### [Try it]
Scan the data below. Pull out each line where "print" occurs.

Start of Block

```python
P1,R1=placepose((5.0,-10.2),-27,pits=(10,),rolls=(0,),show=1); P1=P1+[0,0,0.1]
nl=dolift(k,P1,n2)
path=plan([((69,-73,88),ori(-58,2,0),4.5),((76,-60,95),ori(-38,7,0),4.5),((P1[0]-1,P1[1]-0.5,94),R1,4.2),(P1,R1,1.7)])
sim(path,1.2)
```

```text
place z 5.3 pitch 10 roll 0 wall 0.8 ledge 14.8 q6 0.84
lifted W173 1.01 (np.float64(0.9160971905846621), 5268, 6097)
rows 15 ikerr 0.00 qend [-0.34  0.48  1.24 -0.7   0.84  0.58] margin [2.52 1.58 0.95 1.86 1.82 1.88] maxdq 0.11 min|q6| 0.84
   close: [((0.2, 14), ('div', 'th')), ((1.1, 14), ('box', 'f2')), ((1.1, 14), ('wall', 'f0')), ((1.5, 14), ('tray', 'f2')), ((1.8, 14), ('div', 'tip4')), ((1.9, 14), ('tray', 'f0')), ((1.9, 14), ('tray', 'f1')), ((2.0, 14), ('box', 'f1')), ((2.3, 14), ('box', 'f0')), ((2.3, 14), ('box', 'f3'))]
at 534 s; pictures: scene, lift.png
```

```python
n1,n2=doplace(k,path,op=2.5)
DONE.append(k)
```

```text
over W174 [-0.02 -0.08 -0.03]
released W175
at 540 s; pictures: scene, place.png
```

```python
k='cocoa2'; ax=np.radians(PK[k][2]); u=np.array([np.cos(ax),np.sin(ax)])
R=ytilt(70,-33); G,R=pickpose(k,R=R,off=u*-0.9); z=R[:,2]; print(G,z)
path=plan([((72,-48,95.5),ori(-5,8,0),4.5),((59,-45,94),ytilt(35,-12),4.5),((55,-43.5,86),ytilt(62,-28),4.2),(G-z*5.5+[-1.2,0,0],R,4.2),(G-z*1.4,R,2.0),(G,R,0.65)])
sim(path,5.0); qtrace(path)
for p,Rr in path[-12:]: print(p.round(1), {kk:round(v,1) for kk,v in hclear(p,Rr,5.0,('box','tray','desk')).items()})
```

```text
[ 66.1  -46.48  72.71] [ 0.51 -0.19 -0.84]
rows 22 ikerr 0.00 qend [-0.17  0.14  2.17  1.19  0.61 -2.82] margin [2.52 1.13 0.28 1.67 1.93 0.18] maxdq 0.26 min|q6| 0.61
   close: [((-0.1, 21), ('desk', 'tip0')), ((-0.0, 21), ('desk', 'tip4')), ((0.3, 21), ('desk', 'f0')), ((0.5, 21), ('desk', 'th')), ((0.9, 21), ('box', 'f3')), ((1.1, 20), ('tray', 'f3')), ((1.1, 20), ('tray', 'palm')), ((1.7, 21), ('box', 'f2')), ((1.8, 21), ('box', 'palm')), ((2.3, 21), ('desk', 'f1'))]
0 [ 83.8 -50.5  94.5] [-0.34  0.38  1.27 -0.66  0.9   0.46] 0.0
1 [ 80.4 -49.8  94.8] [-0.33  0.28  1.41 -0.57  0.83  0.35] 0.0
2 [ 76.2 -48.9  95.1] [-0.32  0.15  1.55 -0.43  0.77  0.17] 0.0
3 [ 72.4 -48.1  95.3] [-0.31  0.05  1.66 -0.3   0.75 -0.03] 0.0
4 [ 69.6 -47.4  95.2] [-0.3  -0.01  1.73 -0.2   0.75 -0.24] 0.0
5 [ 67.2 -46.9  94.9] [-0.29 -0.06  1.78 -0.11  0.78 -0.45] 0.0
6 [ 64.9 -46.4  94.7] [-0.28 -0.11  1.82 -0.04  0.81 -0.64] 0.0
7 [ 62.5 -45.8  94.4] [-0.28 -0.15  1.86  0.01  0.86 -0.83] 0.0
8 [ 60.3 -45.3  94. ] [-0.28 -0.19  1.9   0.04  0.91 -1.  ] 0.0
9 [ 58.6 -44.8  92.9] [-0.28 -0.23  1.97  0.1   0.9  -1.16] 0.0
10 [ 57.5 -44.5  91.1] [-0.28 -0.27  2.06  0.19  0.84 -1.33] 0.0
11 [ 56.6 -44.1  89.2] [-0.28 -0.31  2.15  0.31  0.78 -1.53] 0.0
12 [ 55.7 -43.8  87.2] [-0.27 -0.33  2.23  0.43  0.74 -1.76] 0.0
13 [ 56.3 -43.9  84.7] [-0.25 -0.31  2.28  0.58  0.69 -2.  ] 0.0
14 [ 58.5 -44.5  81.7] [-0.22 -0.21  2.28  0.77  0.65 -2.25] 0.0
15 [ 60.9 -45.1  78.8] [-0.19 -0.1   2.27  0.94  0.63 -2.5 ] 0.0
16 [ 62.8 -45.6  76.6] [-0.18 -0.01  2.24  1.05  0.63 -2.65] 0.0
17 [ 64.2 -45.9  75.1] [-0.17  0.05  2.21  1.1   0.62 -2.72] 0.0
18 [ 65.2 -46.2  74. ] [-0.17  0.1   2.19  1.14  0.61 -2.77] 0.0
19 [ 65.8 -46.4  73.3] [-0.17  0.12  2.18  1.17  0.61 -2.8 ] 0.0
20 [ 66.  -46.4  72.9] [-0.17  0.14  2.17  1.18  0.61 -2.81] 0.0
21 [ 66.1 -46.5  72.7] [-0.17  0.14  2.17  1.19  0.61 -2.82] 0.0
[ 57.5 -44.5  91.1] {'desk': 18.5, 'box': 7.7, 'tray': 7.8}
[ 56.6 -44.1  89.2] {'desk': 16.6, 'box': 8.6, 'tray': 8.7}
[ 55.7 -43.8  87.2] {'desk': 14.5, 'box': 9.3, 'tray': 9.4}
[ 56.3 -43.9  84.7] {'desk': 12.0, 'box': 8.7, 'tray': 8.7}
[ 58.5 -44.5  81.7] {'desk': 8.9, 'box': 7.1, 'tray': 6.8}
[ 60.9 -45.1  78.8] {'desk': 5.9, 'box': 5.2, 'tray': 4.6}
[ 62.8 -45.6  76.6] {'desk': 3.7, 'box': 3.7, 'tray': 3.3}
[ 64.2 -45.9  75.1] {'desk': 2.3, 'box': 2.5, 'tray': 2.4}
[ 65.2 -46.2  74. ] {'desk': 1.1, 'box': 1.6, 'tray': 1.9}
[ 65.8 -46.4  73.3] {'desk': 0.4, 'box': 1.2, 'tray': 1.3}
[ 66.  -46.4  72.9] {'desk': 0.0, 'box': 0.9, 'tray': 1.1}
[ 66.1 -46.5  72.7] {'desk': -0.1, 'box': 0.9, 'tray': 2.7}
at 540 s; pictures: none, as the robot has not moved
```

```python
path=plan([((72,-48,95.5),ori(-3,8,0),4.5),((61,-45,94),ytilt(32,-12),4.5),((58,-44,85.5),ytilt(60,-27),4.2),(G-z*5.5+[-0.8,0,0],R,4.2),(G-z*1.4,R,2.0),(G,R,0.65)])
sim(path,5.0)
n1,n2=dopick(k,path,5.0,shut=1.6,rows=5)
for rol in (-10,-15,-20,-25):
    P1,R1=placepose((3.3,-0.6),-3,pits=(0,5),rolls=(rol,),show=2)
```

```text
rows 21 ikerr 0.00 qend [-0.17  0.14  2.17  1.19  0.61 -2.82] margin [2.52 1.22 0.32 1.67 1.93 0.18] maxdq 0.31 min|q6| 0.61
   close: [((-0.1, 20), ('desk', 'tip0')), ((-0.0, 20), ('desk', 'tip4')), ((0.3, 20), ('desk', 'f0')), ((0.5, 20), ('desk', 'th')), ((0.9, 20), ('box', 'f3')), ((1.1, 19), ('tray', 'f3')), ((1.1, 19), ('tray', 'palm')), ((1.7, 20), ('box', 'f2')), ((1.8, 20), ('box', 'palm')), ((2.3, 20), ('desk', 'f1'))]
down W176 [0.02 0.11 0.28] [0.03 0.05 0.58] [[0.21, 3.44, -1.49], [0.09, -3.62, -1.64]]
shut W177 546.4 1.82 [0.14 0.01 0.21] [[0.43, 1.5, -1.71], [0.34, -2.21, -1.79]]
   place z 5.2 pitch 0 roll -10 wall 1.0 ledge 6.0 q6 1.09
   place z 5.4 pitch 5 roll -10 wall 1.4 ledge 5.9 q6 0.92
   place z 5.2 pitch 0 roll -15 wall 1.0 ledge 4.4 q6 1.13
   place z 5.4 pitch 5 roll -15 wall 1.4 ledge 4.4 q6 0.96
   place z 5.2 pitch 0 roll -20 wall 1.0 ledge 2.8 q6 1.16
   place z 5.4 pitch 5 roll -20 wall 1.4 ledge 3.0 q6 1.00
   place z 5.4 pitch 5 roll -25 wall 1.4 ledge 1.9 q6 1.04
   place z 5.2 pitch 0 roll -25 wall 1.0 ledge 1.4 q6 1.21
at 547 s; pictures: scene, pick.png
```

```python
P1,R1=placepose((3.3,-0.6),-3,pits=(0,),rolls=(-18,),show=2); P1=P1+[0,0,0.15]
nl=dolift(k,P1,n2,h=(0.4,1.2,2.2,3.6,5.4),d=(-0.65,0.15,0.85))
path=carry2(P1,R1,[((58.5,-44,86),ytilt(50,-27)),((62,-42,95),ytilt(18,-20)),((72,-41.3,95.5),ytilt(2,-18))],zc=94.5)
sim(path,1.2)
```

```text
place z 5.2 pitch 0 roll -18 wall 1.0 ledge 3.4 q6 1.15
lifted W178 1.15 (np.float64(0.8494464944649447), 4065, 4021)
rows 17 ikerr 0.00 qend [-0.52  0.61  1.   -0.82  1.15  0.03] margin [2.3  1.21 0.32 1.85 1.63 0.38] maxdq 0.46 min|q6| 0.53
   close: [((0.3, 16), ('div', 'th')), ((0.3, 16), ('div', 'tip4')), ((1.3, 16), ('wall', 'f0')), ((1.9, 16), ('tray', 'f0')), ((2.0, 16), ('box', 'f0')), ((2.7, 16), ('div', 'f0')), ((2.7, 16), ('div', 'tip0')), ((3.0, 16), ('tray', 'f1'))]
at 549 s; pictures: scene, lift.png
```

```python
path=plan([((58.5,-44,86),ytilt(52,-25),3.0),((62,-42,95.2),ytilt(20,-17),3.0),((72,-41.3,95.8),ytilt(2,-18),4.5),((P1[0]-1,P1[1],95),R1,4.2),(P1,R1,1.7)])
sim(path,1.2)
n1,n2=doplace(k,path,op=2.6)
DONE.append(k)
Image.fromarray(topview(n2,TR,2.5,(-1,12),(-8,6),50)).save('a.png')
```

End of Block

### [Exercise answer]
R=ytilt(70,-33); G,R=pickpose(k,R=R,off=u*-0.9); z=R[:,2]; print(G,z)
for p,Rr in path[-12:]: print(p.round(1), {kk:round(v,1) for kk,v in hclear(p,Rr,5.0,('box','tray','desk')).items()})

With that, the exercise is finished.